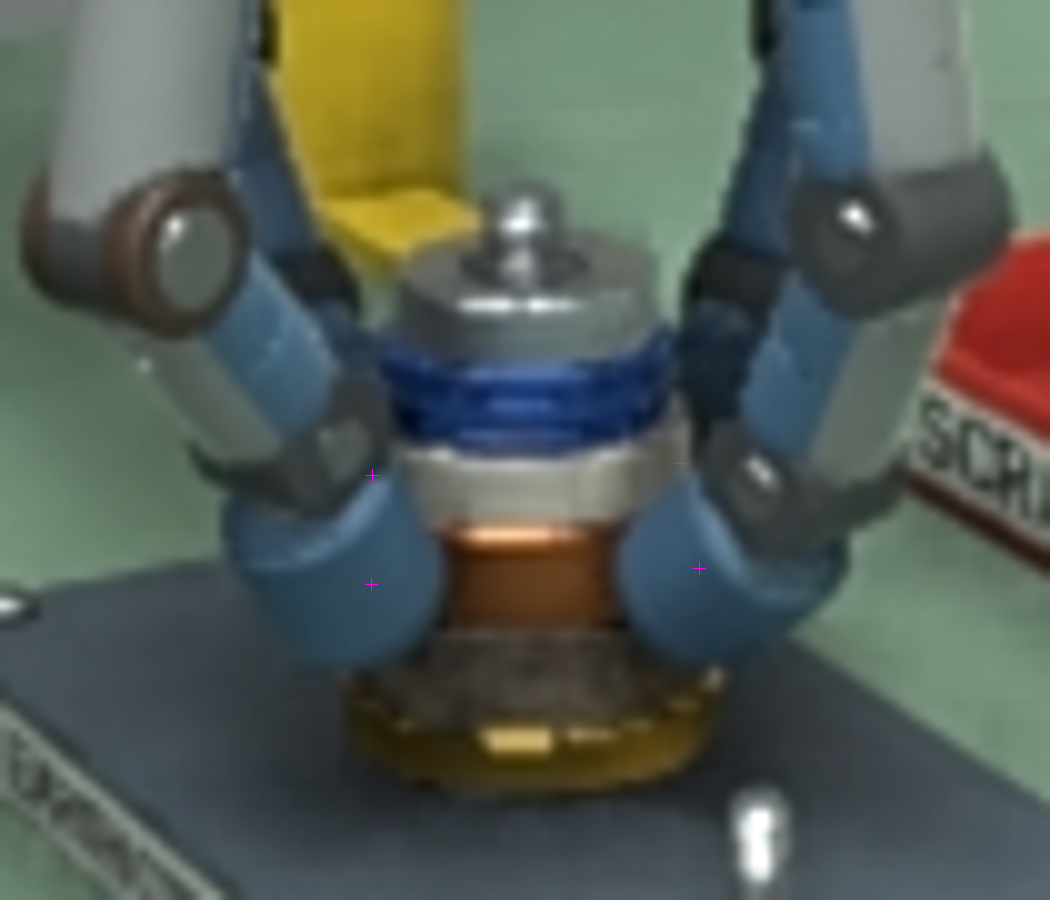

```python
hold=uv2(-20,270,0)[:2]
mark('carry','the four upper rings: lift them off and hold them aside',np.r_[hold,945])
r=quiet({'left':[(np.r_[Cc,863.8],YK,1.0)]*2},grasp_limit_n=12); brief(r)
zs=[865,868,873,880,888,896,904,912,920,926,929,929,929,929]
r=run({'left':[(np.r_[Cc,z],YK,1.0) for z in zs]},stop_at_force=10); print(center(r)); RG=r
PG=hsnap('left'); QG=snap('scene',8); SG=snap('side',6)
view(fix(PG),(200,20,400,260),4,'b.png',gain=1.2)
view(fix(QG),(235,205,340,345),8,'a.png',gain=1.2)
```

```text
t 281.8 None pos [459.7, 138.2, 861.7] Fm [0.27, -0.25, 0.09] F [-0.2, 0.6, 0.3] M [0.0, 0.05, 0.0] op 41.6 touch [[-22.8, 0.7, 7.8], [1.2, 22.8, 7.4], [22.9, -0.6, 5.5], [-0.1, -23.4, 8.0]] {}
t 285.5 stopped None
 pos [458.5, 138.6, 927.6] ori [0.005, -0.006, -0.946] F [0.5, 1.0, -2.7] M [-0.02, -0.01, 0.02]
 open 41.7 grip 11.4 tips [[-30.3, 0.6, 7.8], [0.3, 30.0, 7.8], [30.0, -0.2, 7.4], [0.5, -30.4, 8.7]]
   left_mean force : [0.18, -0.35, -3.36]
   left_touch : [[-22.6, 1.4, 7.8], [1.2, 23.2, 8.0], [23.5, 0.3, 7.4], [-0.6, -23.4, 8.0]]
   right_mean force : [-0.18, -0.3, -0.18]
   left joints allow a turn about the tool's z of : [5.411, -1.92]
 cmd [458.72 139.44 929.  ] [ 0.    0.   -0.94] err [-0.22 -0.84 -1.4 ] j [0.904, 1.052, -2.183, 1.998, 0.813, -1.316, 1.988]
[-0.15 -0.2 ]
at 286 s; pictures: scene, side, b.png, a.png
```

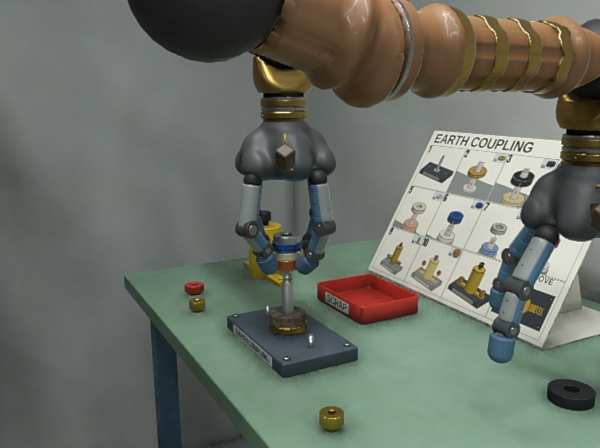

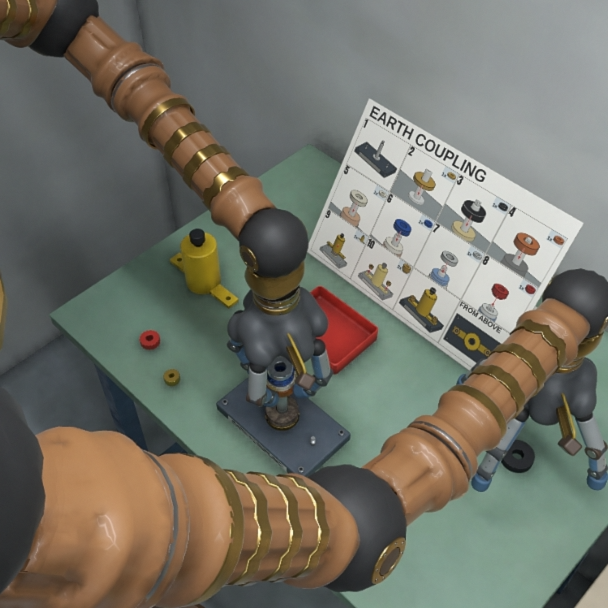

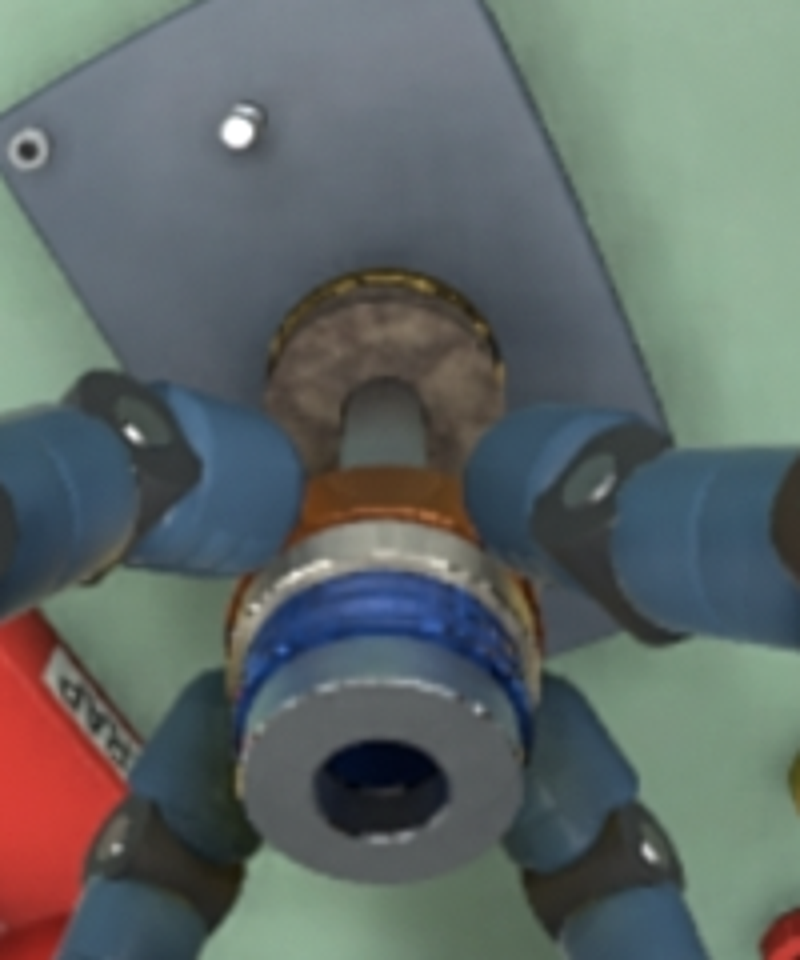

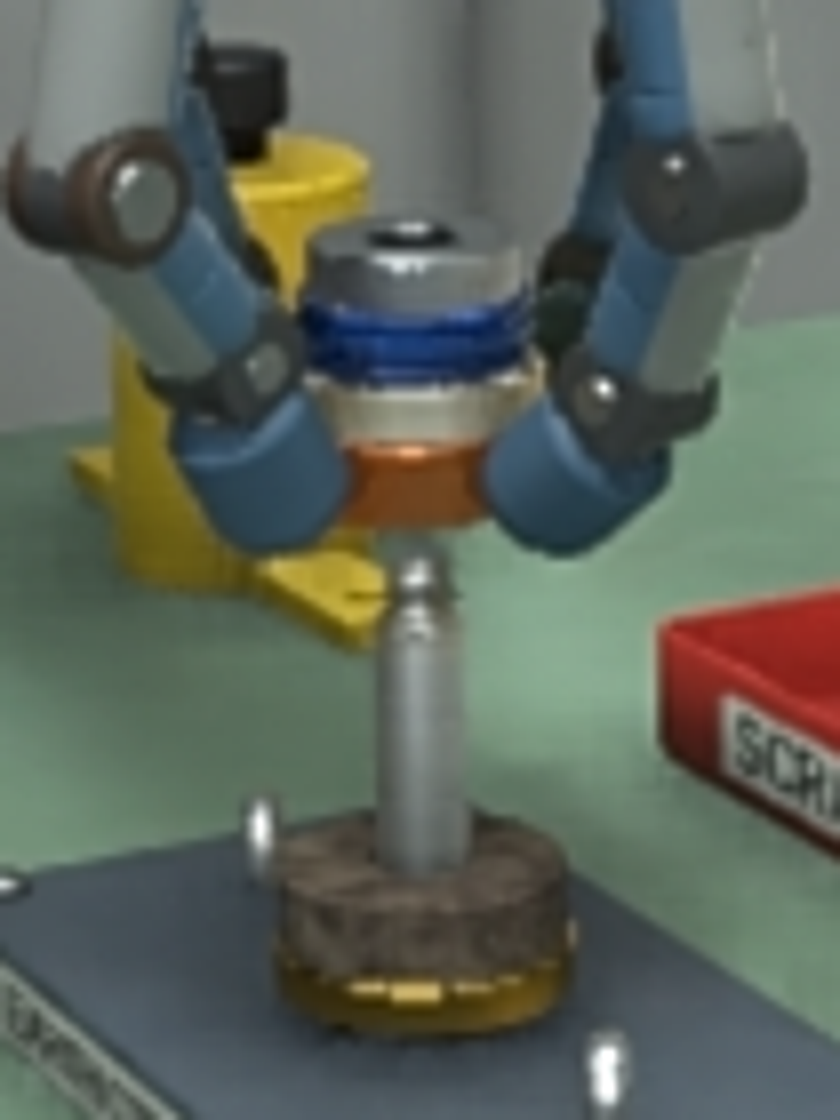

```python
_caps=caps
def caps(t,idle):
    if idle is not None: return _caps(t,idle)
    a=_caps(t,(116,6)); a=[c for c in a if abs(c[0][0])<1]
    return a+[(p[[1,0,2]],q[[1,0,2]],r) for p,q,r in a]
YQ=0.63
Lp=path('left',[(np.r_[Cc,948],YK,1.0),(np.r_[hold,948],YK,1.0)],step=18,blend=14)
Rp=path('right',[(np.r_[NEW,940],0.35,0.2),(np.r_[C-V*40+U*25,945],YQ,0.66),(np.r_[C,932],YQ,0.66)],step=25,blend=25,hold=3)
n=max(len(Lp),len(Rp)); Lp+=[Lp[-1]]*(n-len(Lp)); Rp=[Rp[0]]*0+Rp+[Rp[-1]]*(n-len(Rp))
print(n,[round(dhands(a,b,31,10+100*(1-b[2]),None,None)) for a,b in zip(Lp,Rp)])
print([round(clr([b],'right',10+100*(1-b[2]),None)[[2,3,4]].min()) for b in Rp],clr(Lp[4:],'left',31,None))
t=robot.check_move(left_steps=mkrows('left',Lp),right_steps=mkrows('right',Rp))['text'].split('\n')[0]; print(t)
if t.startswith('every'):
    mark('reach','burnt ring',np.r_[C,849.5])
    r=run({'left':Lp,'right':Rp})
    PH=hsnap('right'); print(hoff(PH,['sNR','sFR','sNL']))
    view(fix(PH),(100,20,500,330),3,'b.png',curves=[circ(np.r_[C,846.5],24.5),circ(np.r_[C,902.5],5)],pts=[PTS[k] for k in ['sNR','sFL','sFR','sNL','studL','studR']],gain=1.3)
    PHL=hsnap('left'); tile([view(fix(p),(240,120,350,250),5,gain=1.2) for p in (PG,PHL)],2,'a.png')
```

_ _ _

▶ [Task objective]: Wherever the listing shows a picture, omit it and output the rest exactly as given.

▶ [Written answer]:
```python
hold=uv2(-20,270,0)[:2]
mark('carry','the four upper rings: lift them off and hold them aside',np.r_[hold,945])
r=quiet({'left':[(np.r_[Cc,863.8],YK,1.0)]*2},grasp_limit_n=12); brief(r)
zs=[865,868,873,880,888,896,904,912,920,926,929,929,929,929]
r=run({'left':[(np.r_[Cc,z],YK,1.0) for z in zs]},stop_at_force=10); print(center(r)); RG=r
PG=hsnap('left'); QG=snap('scene',8); SG=snap('side',6)
view(fix(PG),(200,20,400,260),4,'b.png',gain=1.2)
view(fix(QG),(235,205,340,345),8,'a.png',gain=1.2)
```

```text
t 281.8 None pos [459.7, 138.2, 861.7] Fm [0.27, -0.25, 0.09] F [-0.2, 0.6, 0.3] M [0.0, 0.05, 0.0] op 41.6 touch [[-22.8, 0.7, 7.8], [1.2, 22.8, 7.4], [22.9, -0.6, 5.5], [-0.1, -23.4, 8.0]] {}
t 285.5 stopped None
 pos [458.5, 138.6, 927.6] ori [0.005, -0.006, -0.946] F [0.5, 1.0, -2.7] M [-0.02, -0.01, 0.02]
 open 41.7 grip 11.4 tips [[-30.3, 0.6, 7.8], [0.3, 30.0, 7.8], [30.0, -0.2, 7.4], [0.5, -30.4, 8.7]]
   left_mean force : [0.18, -0.35, -3.36]
   left_touch : [[-22.6, 1.4, 7.8], [1.2, 23.2, 8.0], [23.5, 0.3, 7.4], [-0.6, -23.4, 8.0]]
   right_mean force : [-0.18, -0.3, -0.18]
   left joints allow a turn about the tool's z of : [5.411, -1.92]
 cmd [458.72 139.44 929.  ] [ 0.    0.   -0.94] err [-0.22 -0.84 -1.4 ] j [0.904, 1.052, -2.183, 1.998, 0.813, -1.316, 1.988]
[-0.15 -0.2 ]
at 286 s; pictures: scene, side, b.png, a.png
```





```python
_caps=caps
def caps(t,idle):
    if idle is not None: return _caps(t,idle)
    a=_caps(t,(116,6)); a=[c for c in a if abs(c[0][0])<1]
    return a+[(p[[1,0,2]],q[[1,0,2]],r) for p,q,r in a]
YQ=0.63
Lp=path('left',[(np.r_[Cc,948],YK,1.0),(np.r_[hold,948],YK,1.0)],step=18,blend=14)
Rp=path('right',[(np.r_[NEW,940],0.35,0.2),(np.r_[C-V*40+U*25,945],YQ,0.66),(np.r_[C,932],YQ,0.66)],step=25,blend=25,hold=3)
n=max(len(Lp),len(Rp)); Lp+=[Lp[-1]]*(n-len(Lp)); Rp=[Rp[0]]*0+Rp+[Rp[-1]]*(n-len(Rp))
print(n,[round(dhands(a,b,31,10+100*(1-b[2]),None,None)) for a,b in zip(Lp,Rp)])
print([round(clr([b],'right',10+100*(1-b[2]),None)[[2,3,4]].min()) for b in Rp],clr(Lp[4:],'left',31,None))
t=robot.check_move(left_steps=mkrows('left',Lp),right_steps=mkrows('right',Rp))['text'].split('\n')[0]; print(t)
if t.startswith('every'):
    mark('reach','burnt ring',np.r_[C,849.5])
    r=run({'left':Lp,'right':Rp})
    PH=hsnap('right'); print(hoff(PH,['sNR','sFR','sNL']))
    view(fix(PH),(100,20,500,330),3,'b.png',curves=[circ(np.r_[C,846.5],24.5),circ(np.r_[C,902.5],5)],pts=[PTS[k] for k in ['sNR','sFL','sFR','sNL','studL','studR']],gain=1.3)
    PHL=hsnap('left'); tile([view(fix(p),(240,120,350,250),5,gain=1.2) for p in (PG,PHL)],2,'a.png')
```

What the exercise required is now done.